Addendum 4: In the setting of Whyburn's book Analytic topology it is shown, that a compact set cannot be $1$-flimsy (Chapter 3, Theorem 6.1). Since all my examples for $1$-flimsy spaces are non-compact: Is there an example of a compact $1$-flimsy space? Are all $n$-flimsy spaces non-compact (at least they are infinite)?
Best Answer
If I did not make any mistake, 3-flimsy spaces does not exist. You can check this link for my proof and some other results about 2-flimsy spaces. Without giving all the details, here are the big steps of the proof:
First, we show that if $X$ is a 2-flimsy space and $x\neq y\in X$, then $X\backslash\{x,y\}$ has exactly two connected components. For this, we consider 3 open sets $U_1,U_2,U_3$ such that $(U_1\cup U_2\cup U_3)\cap\{x,y\}^{c}=X\backslash\{x,y\}$, $U_1\cap U_2\cap\{x,y\}^{c}=U_1\cap U_3\cap\{x,y\}^{c}=U_2\cap U_3\cap\{x,y\}^{c}=\emptyset$, and $\forall i\in\{1,2,3\},\ U_i\cap\{x,y\}^{c}\neq\emptyset$. If $u_1\in U_1\cap\{x,y\}^{c}$ and $u_2\in U_2\cap\{x,y\}^{c}$, then we can show $X\backslash\{u_1,u_2\}$ is connected.

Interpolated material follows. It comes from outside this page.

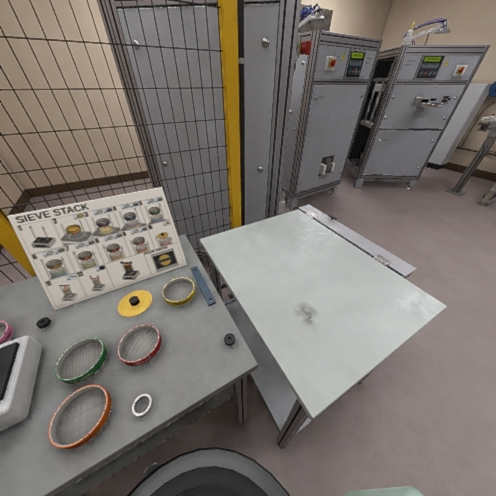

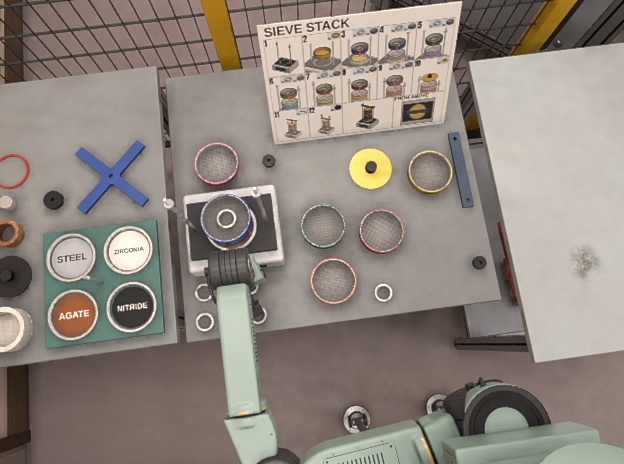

The second big step is to consider $x,t,s\in X$, three distinct points of a $2$-flimsy space. We denote $C_1(t),C_2(t)$ the two connected components of $X\backslash\{x,t\}$ and $C_1(s),C_2(s)$ the two connected components of $X\backslash\{x,s\}$. We suppose $s\in C_1(t)$ and $t\in C_1(s)$. Then $D=C_1(t)\cap C_1(s)$ is one of the two connected components of $X\backslash\{t,s\}$. In fact, the finite number of connected components implies $C_2(t)\cup\{x\}$ is connected, so the same goes for $(C_2(t)\cup\{x\})\cup(C_2(s)\cup\{x\})$ : the only thing to verify is the connectedness of $D$. The proof looks like to the first step. If $U,V$ are two open sets of $X$ such that $U\cap V\cap D=\emptyset$, $(U\cup V)\cap D=D$, and $U\cap D\neq\emptyset$ and $V\cap D\neq\emptyset$, and if $u\in U\cap D$ and $v\in V\cap D$, then we show $X\backslash\{u\}$ or $X\backslash\{v\}$ is not connected.
Finally, if $X$ is a $3$-flimsy space and $x,y,t,s$ some distinct points of $X$, then $D$ (defined as previously in $X\backslash\{y\}$, a 2-flimsy space) is open and closed in $X\backslash\{x,t,s\}$ and in $X\backslash\{y,t,s\}$, so it is open and closed in $X\backslash\{t,s\}$, which is not connected. So $X$ is not a 3-flimsy space after all.